Во время собрания нашего Отделения мне стало известно, что биологи избрали академиком члена-корреспондента своего Отделения Н. И. Нуждина. Эта фамилия была мне известна. Нуждин был одним из ближайших сподвижников Т. Д. Лысенко, одним из соучастников и вдохновителей лженаучных авантюр и гонений на настоящую науку и подлинных ученых. Во мне вновь вспыхнули антилысенковские страсти; я вспомнил то, что я знал о всей трагедии советской генетики и ее мучениках. Я подумал, что ни в коем случае нельзя допускать утверждения Общим собранием кандидатуры Нуждина. В это время у меня уже возникла мысль выступления по этому вопросу на Общем собрании.
В перерыве между голосованиями на Отделении я подошел к академику Л. А. Арцимовичу и поделился с ним своим беспокойством по поводу выдвижения биологами Нуждина. Лев Андреевич отдыхал от выборных баталий, сидя на ручке кресла. Он сказал:
– Да, я знаю. Надо бы его прокатить. Но ведь вам, например, слабо выступить на Общем собрании?..
– Нет, почему же слабо? – сказал я и отошел.

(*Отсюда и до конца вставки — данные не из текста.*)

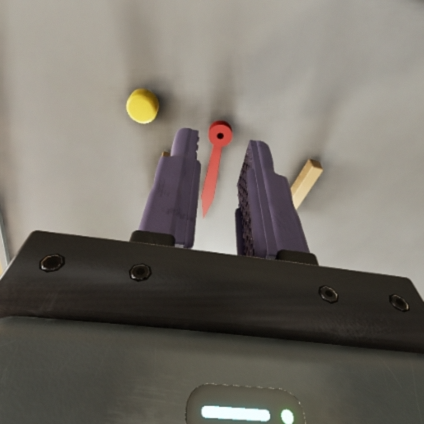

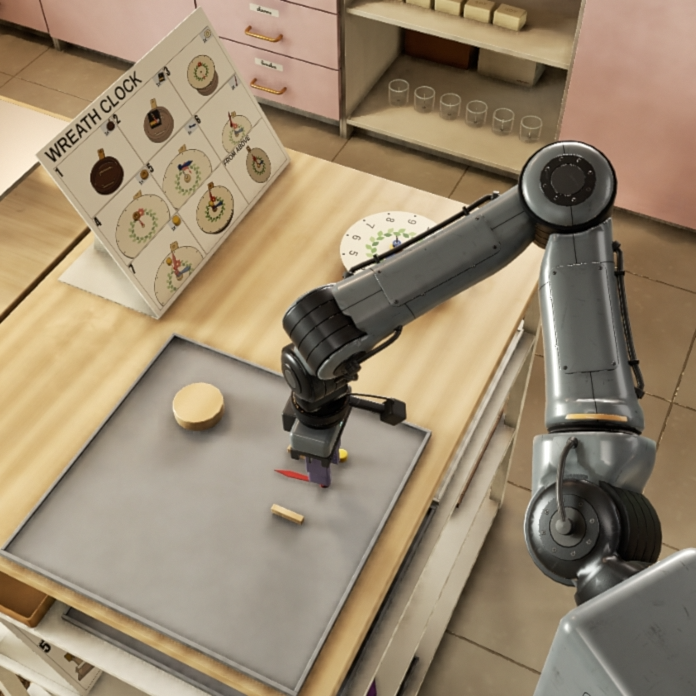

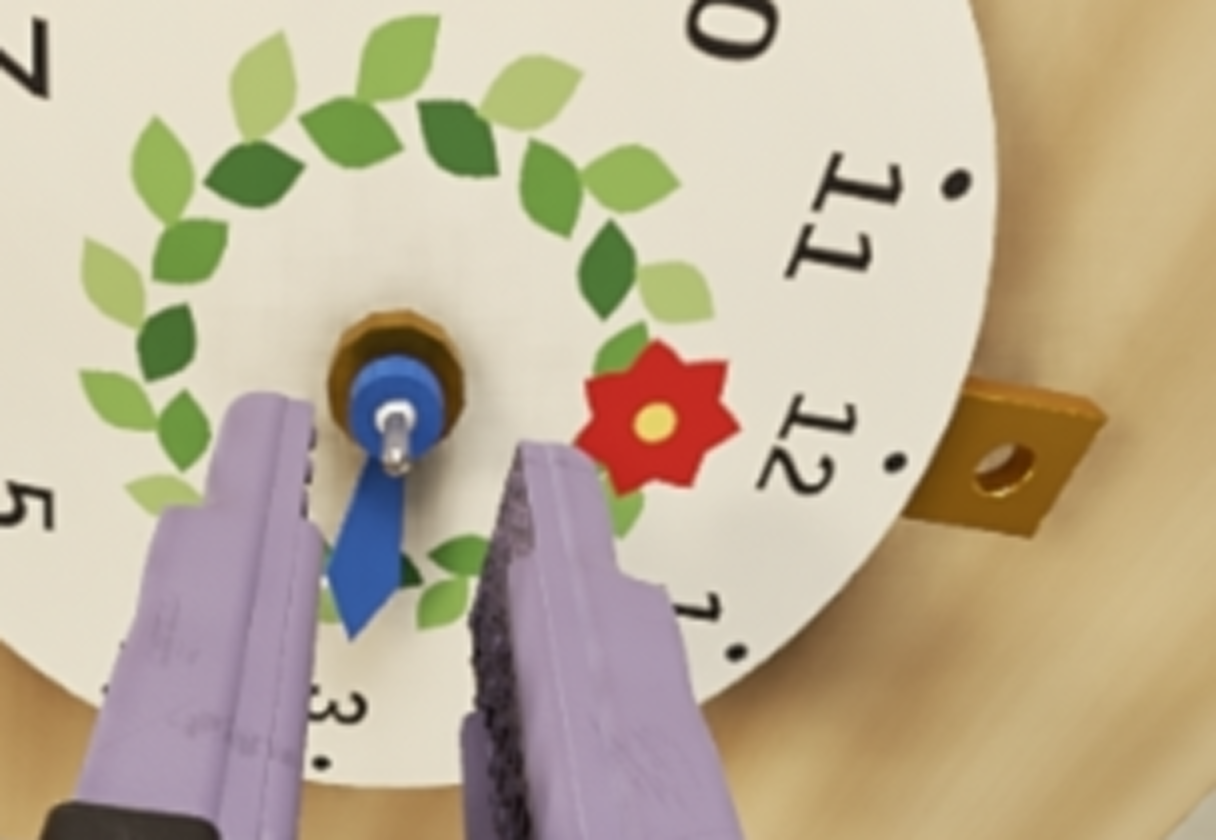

Общее собрание должно было состояться на следующий день. Я, однако, не знал, что группа физиков и биологов также готовилась к выступлению. Накануне Общего собрания на квартире академика В. А. Энгельгардта (крупного биохимика, одного из авторов открытия роли АТФ в клеточной энергетике, давнего противника Лысенко) состоялось конфиденциальное совещание, на котором присутствовали И. Е. Тамм, М. А. Леонтович и др. Было решено, что Тамм, Леонтович и Энгельгардт выступят на Общем собрании; были согласованы тексты выступлений. Повторяю, я ничего обо всем этом не знал.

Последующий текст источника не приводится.